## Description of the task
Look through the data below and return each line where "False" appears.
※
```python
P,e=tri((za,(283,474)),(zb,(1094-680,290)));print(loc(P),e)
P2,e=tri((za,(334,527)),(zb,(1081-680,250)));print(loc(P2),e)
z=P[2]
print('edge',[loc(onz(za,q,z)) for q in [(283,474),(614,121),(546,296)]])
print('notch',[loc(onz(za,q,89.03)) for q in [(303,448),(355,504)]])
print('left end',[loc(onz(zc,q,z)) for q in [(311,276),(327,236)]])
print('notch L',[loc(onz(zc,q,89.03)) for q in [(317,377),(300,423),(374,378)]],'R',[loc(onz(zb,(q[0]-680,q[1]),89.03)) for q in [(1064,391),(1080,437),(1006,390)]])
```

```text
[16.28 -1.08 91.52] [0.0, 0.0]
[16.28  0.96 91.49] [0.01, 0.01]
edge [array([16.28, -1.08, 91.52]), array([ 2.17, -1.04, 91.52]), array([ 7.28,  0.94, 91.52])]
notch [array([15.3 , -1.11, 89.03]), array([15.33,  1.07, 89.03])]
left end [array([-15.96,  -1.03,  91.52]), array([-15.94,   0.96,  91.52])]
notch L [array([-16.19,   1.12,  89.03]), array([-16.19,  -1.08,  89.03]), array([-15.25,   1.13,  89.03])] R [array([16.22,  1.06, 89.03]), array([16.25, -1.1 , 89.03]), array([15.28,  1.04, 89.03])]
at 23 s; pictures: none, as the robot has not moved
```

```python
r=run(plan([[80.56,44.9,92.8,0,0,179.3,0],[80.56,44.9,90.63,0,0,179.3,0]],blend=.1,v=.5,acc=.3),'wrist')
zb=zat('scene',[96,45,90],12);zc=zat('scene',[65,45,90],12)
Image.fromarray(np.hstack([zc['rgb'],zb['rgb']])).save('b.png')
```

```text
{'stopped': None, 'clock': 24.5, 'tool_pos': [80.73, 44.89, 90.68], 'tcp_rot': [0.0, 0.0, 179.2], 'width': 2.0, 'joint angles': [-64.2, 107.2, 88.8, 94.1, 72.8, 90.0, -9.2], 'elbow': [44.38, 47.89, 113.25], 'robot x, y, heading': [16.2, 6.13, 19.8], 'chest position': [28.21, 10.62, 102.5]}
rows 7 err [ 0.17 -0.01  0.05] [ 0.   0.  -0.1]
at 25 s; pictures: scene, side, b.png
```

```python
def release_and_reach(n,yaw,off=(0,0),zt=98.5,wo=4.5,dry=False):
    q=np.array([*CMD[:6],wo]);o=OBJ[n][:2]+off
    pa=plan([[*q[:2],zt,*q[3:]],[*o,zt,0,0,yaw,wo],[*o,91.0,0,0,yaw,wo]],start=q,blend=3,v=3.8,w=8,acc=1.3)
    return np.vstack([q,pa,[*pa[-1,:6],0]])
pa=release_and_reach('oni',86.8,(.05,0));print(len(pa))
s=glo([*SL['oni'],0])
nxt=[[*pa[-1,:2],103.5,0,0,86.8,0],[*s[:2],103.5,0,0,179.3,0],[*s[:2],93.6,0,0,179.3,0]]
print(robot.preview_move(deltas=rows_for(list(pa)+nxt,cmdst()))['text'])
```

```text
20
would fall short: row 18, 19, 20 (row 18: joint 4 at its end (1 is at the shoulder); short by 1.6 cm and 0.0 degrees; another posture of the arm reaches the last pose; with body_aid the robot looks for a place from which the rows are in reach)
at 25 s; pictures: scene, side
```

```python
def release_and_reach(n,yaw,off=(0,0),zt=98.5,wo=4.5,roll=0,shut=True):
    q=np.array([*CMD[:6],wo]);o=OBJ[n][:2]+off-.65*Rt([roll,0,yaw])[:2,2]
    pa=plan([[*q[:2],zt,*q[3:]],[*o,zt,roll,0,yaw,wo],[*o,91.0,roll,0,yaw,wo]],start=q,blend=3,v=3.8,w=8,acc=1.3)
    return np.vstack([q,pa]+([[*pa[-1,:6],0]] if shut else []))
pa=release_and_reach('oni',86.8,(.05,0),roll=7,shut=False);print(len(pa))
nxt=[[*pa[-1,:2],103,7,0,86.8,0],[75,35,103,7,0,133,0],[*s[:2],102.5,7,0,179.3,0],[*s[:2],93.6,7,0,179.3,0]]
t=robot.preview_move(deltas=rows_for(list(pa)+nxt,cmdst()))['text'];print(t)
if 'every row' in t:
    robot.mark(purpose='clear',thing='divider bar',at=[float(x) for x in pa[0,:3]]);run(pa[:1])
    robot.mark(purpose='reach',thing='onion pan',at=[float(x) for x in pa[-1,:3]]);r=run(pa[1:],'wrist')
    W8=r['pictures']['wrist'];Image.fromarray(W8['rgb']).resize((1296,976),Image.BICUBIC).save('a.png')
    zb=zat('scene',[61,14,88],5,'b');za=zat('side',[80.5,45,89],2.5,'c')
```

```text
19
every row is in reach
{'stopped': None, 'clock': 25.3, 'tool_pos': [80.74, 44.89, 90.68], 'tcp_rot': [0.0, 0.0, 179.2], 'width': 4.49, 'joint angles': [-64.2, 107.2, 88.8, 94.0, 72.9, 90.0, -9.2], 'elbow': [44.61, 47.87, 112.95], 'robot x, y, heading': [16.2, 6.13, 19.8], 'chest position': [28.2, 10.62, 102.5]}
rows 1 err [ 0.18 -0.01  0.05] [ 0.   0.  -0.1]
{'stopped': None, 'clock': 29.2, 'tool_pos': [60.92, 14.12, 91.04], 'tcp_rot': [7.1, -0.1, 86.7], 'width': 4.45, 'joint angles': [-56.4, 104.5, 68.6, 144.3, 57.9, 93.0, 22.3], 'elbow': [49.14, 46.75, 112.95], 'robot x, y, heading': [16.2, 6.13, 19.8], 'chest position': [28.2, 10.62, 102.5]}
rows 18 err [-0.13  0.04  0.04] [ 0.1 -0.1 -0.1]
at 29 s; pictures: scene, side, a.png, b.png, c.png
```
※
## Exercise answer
def release_and_reach(n,yaw,off=(0,0),zt=98.5,wo=4.5,dry=False):
pa=release_and_reach('oni',86.8,(.05,0),roll=7,shut=False);print(len(pa))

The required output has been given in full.